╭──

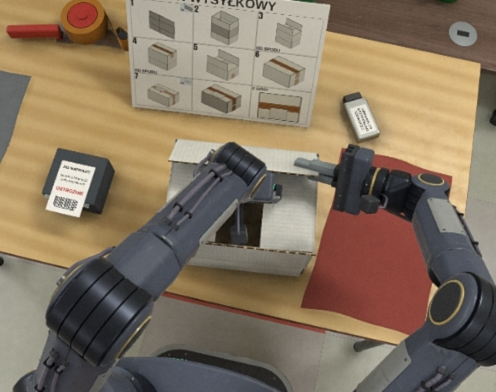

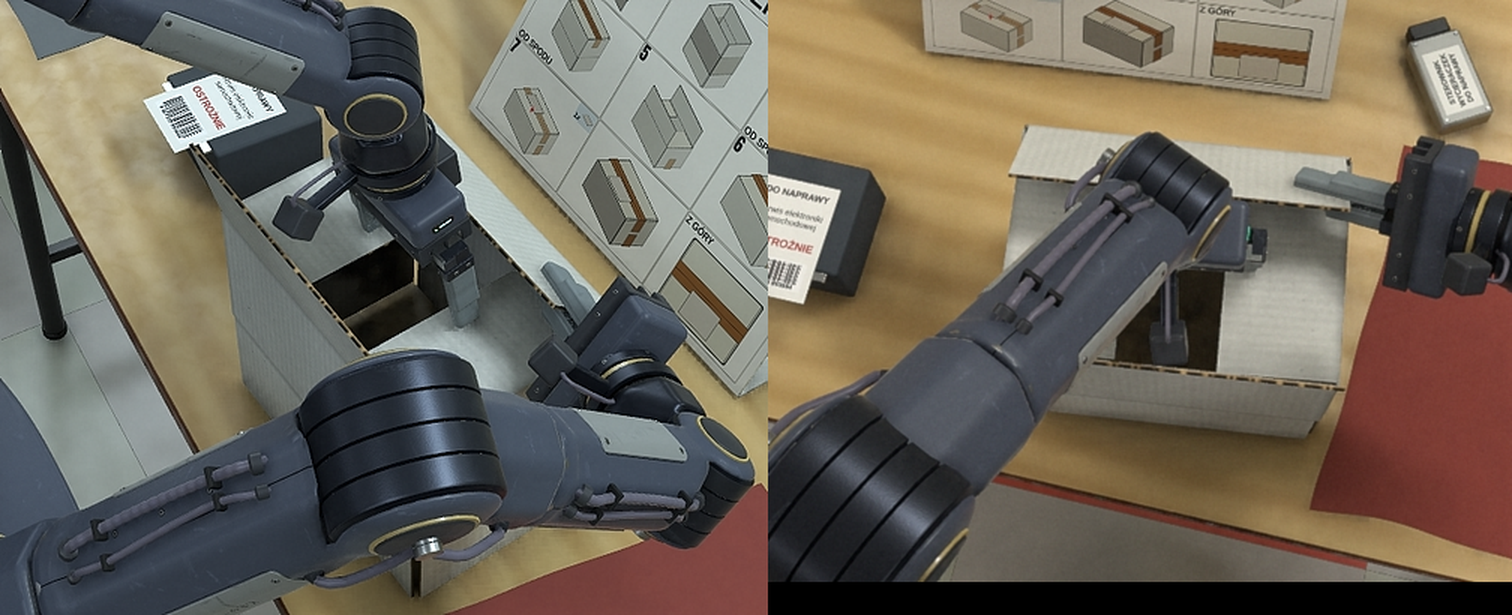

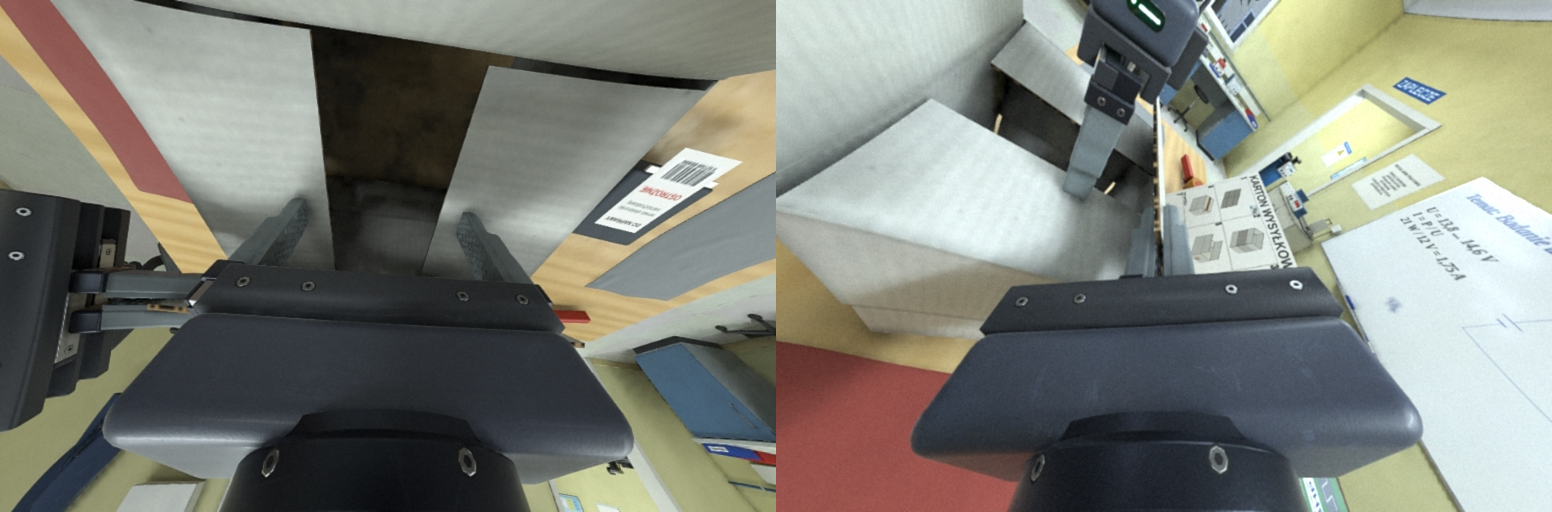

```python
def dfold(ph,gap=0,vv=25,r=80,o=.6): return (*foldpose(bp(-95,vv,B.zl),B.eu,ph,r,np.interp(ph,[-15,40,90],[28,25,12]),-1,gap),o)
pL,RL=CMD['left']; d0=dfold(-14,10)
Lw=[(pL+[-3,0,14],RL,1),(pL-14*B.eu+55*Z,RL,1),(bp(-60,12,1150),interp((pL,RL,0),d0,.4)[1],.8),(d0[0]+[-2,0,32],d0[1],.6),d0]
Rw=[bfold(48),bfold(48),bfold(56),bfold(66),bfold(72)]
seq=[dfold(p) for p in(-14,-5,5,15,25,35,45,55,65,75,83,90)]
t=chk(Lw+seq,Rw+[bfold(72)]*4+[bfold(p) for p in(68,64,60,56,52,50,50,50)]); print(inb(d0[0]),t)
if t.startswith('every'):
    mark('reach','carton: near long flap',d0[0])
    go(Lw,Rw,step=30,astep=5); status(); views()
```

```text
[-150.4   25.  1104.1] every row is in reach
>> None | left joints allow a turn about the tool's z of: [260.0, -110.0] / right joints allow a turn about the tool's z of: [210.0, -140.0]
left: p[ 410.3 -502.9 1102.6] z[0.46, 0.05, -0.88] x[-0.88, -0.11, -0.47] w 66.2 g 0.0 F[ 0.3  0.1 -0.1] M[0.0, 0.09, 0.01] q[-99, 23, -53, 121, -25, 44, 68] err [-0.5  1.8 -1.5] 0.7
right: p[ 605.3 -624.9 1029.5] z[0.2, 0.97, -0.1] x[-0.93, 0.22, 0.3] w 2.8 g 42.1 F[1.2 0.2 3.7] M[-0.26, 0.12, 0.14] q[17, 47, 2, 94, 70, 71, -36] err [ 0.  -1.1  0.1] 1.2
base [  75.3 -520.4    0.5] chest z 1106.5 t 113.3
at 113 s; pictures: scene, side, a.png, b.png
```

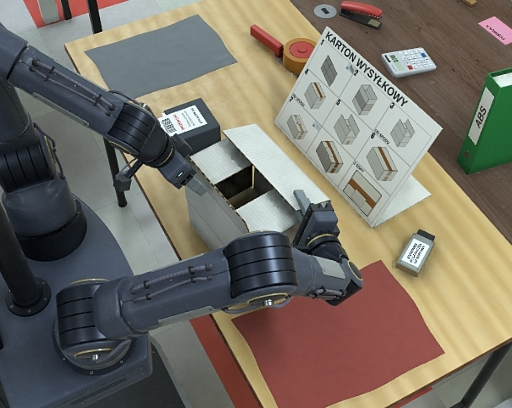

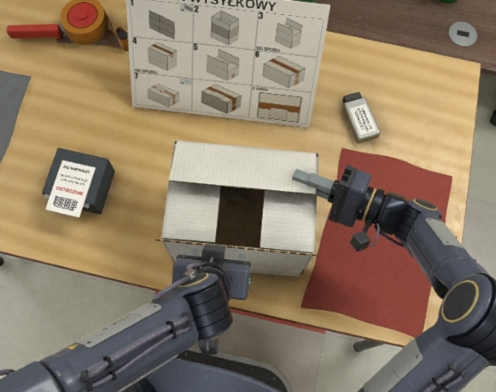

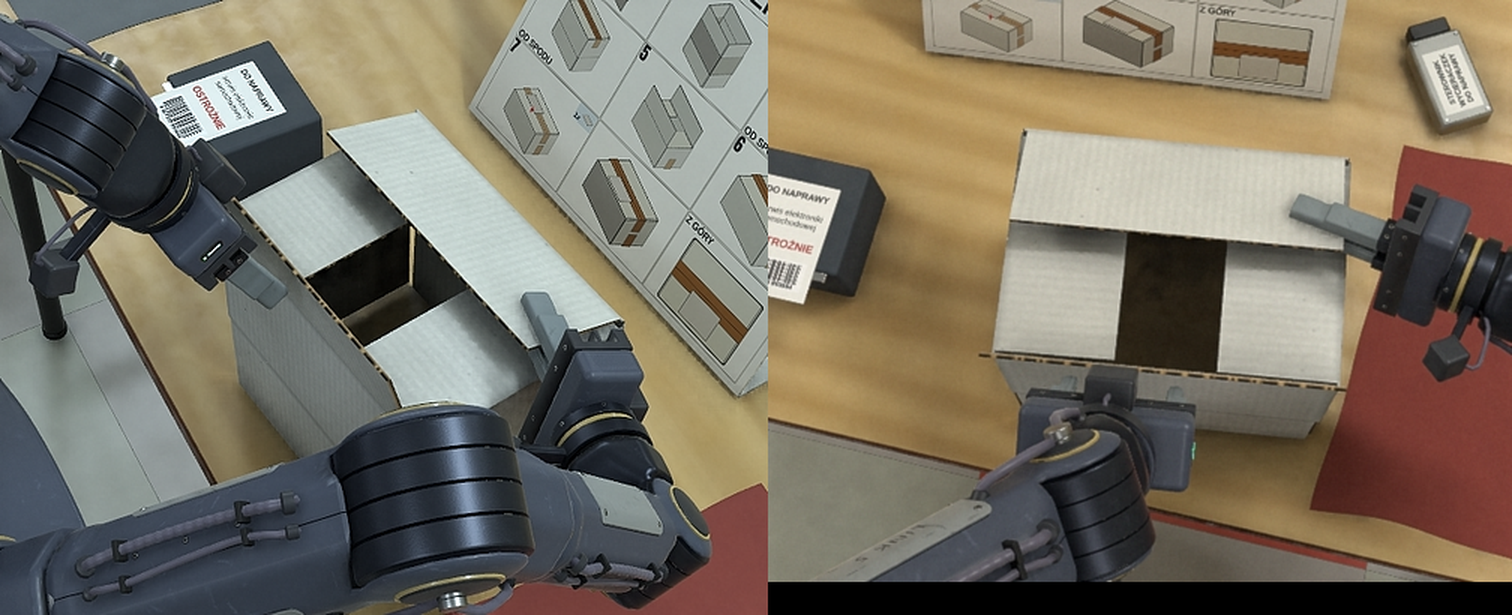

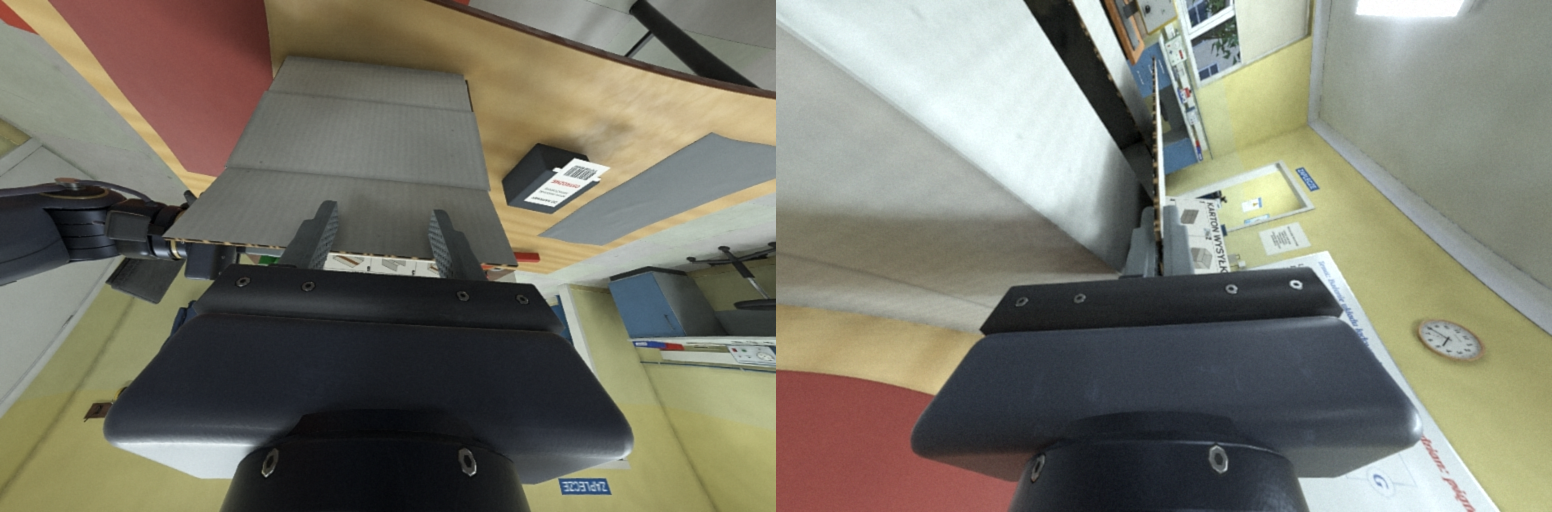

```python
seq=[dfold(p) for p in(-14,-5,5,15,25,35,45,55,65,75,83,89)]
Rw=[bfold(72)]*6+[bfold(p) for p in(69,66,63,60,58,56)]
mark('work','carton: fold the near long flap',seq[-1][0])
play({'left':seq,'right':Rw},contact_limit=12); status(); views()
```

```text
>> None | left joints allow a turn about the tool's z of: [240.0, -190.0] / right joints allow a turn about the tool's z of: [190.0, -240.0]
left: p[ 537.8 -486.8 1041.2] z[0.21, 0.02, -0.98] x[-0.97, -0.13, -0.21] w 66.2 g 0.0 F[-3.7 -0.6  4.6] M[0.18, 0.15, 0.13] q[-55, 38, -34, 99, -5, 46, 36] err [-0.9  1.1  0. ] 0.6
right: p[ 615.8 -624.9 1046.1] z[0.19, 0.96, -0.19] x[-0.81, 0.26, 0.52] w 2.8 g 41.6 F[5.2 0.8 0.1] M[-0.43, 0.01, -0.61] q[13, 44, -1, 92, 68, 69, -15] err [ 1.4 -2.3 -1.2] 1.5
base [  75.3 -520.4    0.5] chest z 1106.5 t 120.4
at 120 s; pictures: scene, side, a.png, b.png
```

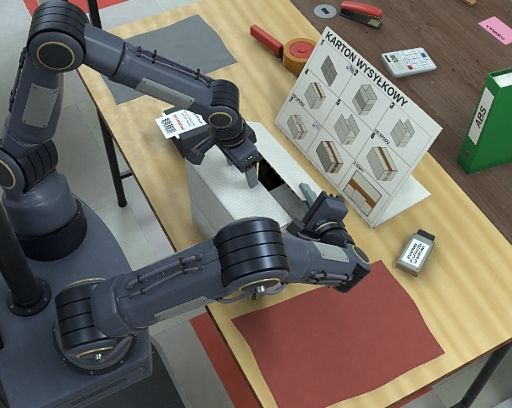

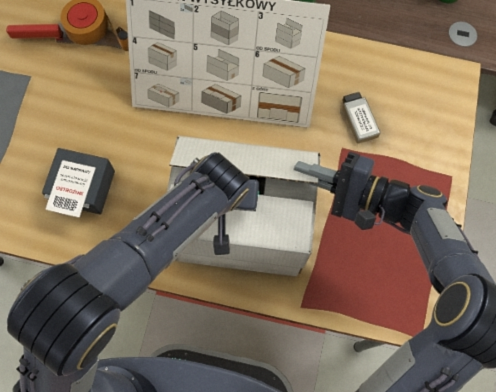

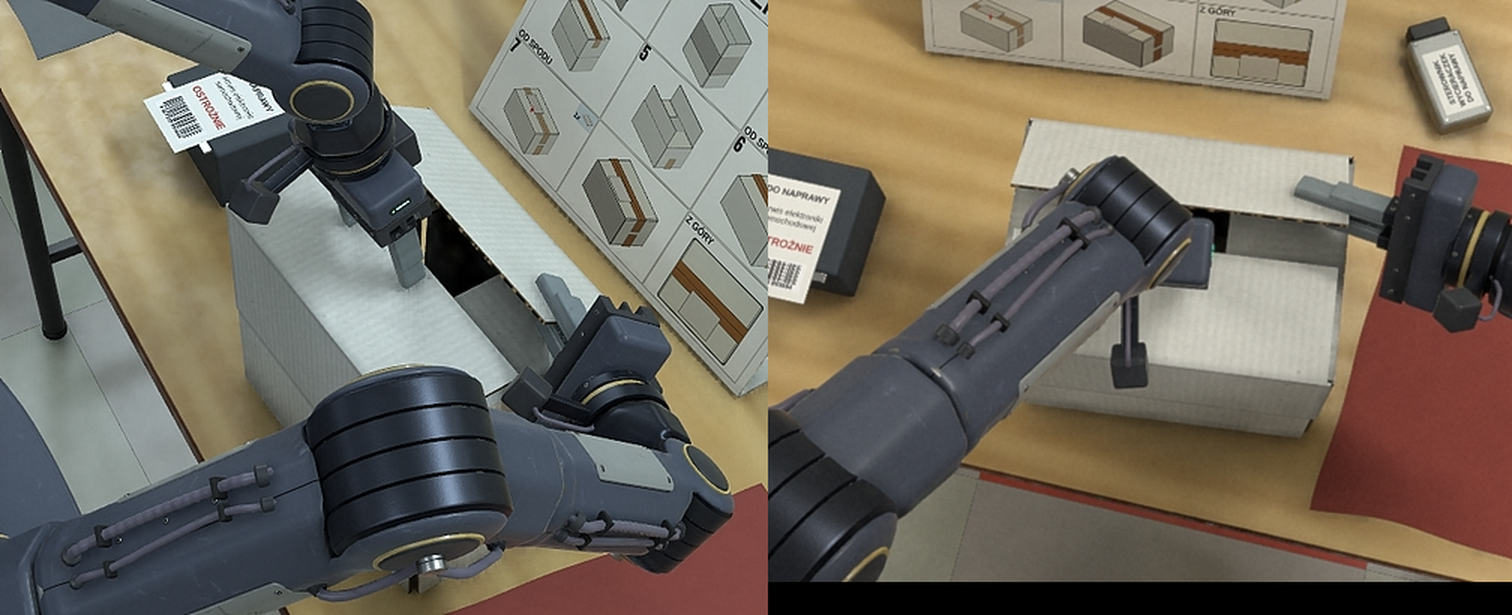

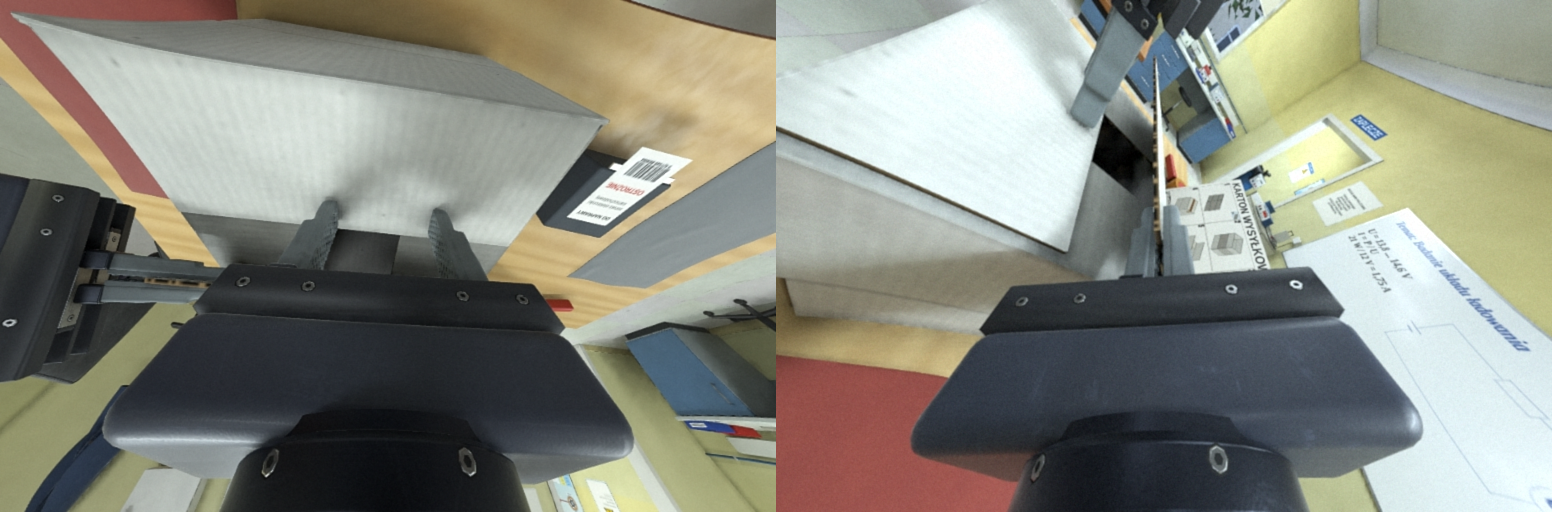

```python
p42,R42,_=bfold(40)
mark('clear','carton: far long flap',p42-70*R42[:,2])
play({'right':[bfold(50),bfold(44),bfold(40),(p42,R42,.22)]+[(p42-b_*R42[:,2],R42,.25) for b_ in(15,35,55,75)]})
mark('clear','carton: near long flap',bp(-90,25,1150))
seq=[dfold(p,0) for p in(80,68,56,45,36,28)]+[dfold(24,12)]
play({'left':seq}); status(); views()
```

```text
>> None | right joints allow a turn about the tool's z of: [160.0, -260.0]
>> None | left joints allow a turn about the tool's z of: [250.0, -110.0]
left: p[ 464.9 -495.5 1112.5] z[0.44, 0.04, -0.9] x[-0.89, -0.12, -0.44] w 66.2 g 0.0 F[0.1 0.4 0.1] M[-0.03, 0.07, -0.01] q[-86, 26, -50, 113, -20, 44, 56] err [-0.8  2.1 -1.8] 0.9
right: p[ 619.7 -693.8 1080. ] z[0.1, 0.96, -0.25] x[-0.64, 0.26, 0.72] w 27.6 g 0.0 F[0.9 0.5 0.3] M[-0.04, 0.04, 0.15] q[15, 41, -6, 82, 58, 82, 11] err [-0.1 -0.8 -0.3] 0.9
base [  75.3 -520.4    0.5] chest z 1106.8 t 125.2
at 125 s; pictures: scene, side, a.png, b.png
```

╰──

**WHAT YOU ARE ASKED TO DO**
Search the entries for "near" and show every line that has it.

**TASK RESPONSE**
    mark('reach','carton: near long flap',d0[0])
mark('work','carton: fold the near long flap',seq[-1][0])
mark('clear','carton: near long flap',bp(-90,25,1150))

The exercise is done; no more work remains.